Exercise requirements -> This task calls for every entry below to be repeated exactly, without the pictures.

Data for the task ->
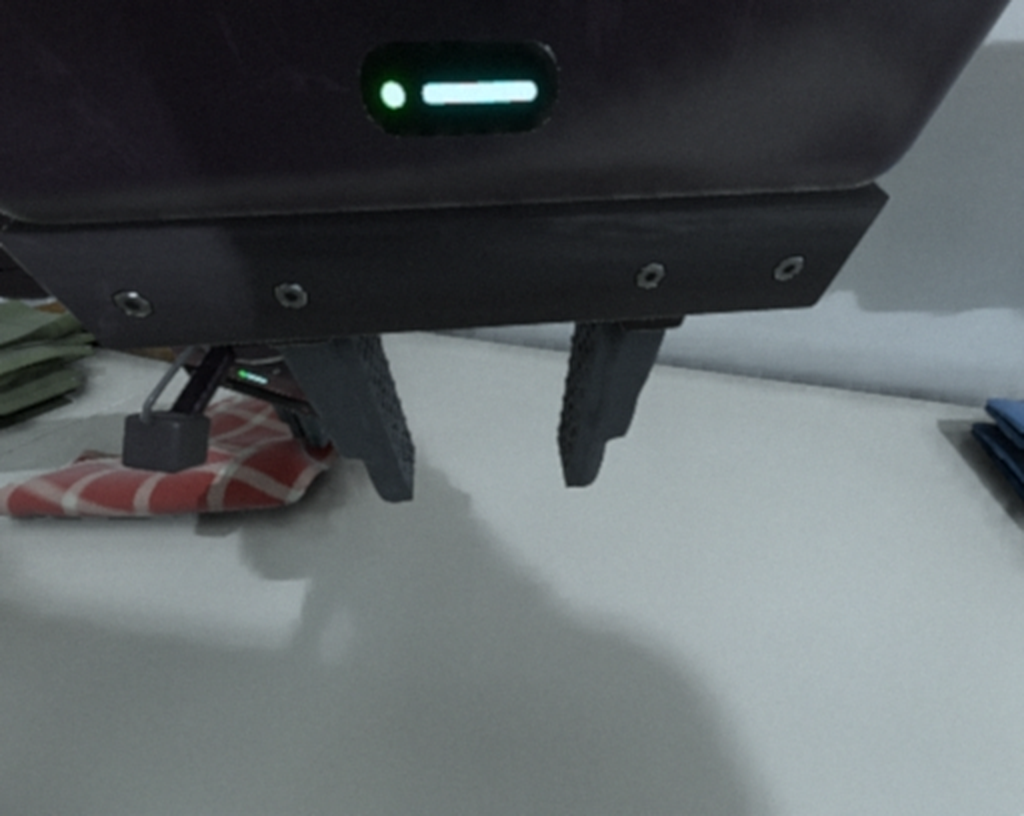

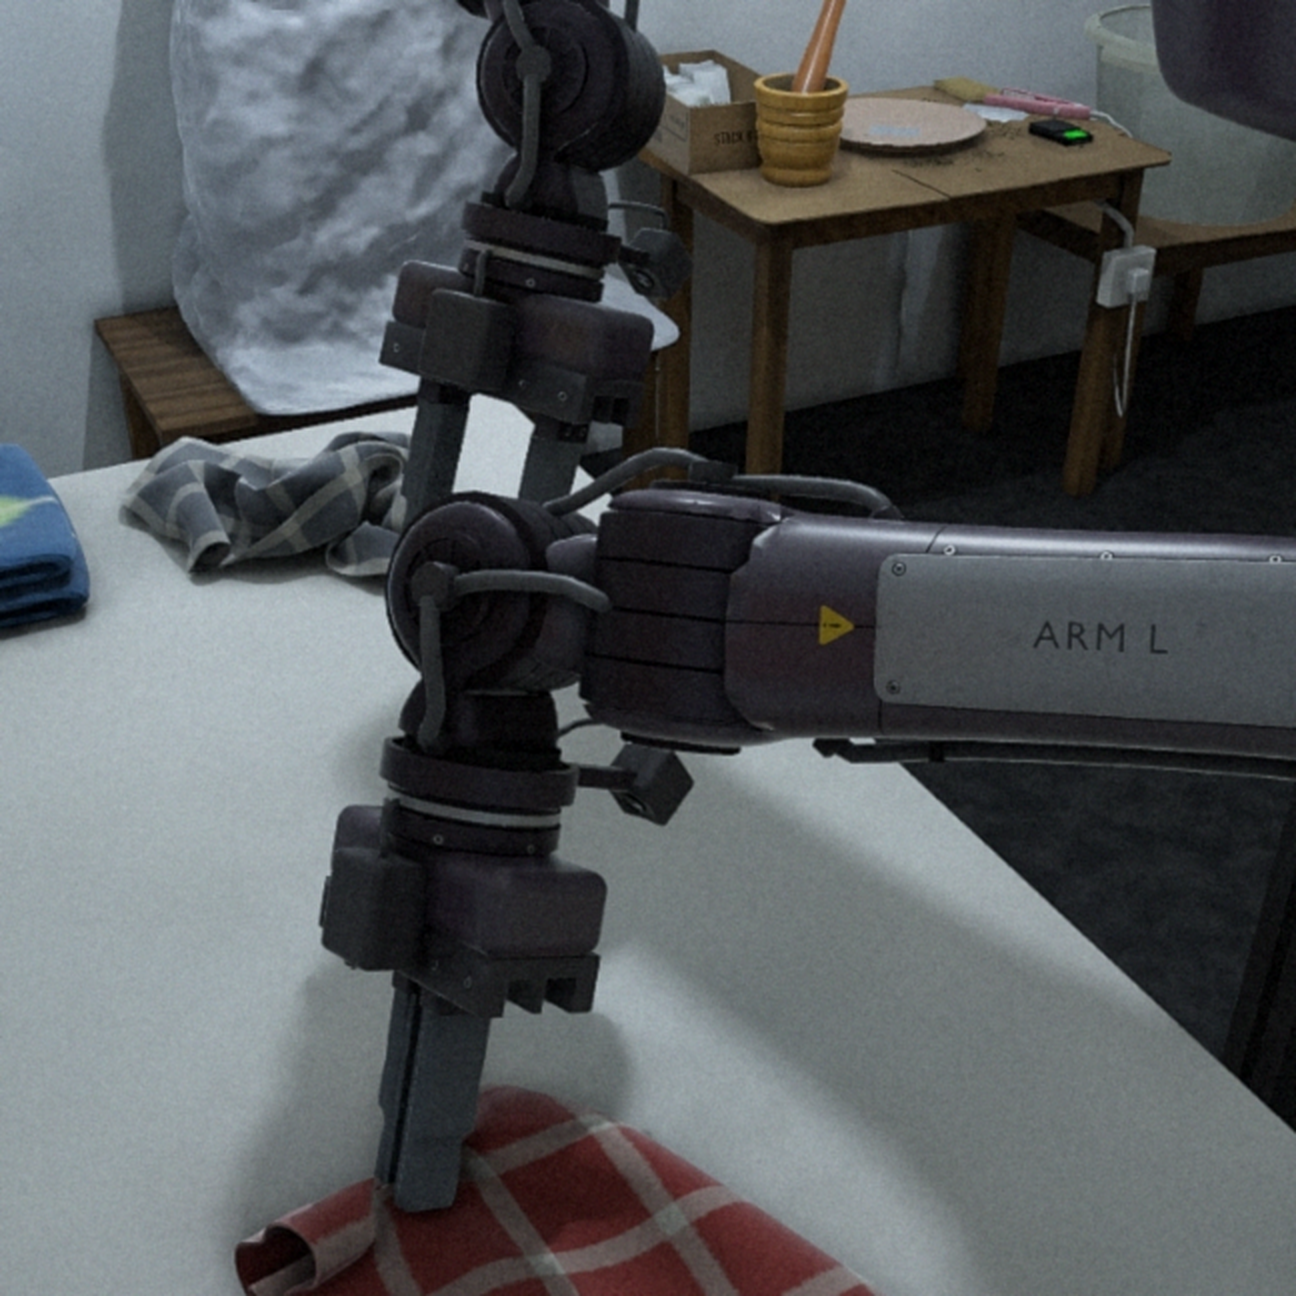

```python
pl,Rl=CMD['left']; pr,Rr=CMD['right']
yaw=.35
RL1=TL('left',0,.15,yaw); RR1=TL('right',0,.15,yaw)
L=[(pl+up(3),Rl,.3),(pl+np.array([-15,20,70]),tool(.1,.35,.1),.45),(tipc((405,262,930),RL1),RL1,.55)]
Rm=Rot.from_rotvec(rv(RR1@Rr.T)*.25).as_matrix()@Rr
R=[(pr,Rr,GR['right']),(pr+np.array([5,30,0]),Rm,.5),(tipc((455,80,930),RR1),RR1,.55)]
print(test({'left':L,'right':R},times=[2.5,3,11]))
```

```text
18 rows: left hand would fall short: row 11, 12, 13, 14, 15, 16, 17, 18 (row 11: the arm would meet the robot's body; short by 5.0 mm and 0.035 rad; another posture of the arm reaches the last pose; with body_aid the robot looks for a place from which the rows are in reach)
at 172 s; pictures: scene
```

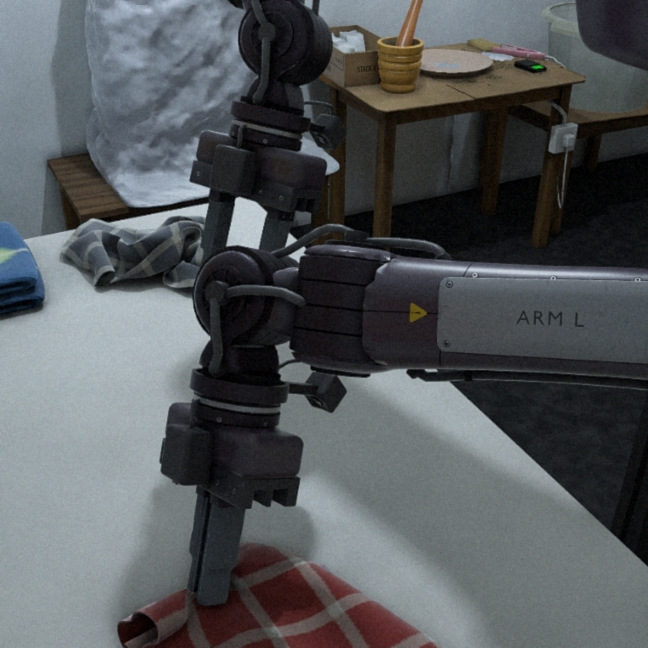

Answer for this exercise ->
```python
pl,Rl=CMD['left']; pr,Rr=CMD['right']
yaw=.35
RL1=TL('left',0,.15,yaw); RR1=TL('right',0,.15,yaw)
L=[(pl+up(3),Rl,.3),(pl+np.array([-15,20,70]),tool(.1,.35,.1),.45),(tipc((405,262,930),RL1),RL1,.55)]
Rm=Rot.from_rotvec(rv(RR1@Rr.T)*.25).as_matrix()@Rr
R=[(pr,Rr,GR['right']),(pr+np.array([5,30,0]),Rm,.5),(tipc((455,80,930),RR1),RR1,.55)]
print(test({'left':L,'right':R},times=[2.5,3,11]))
```

```text
18 rows: left hand would fall short: row 11, 12, 13, 14, 15, 16, 17, 18 (row 11: the arm would meet the robot's body; short by 5.0 mm and 0.035 rad; another posture of the arm reaches the last pose; with body_aid the robot looks for a place from which the rows are in reach)
at 172 s; pictures: scene
```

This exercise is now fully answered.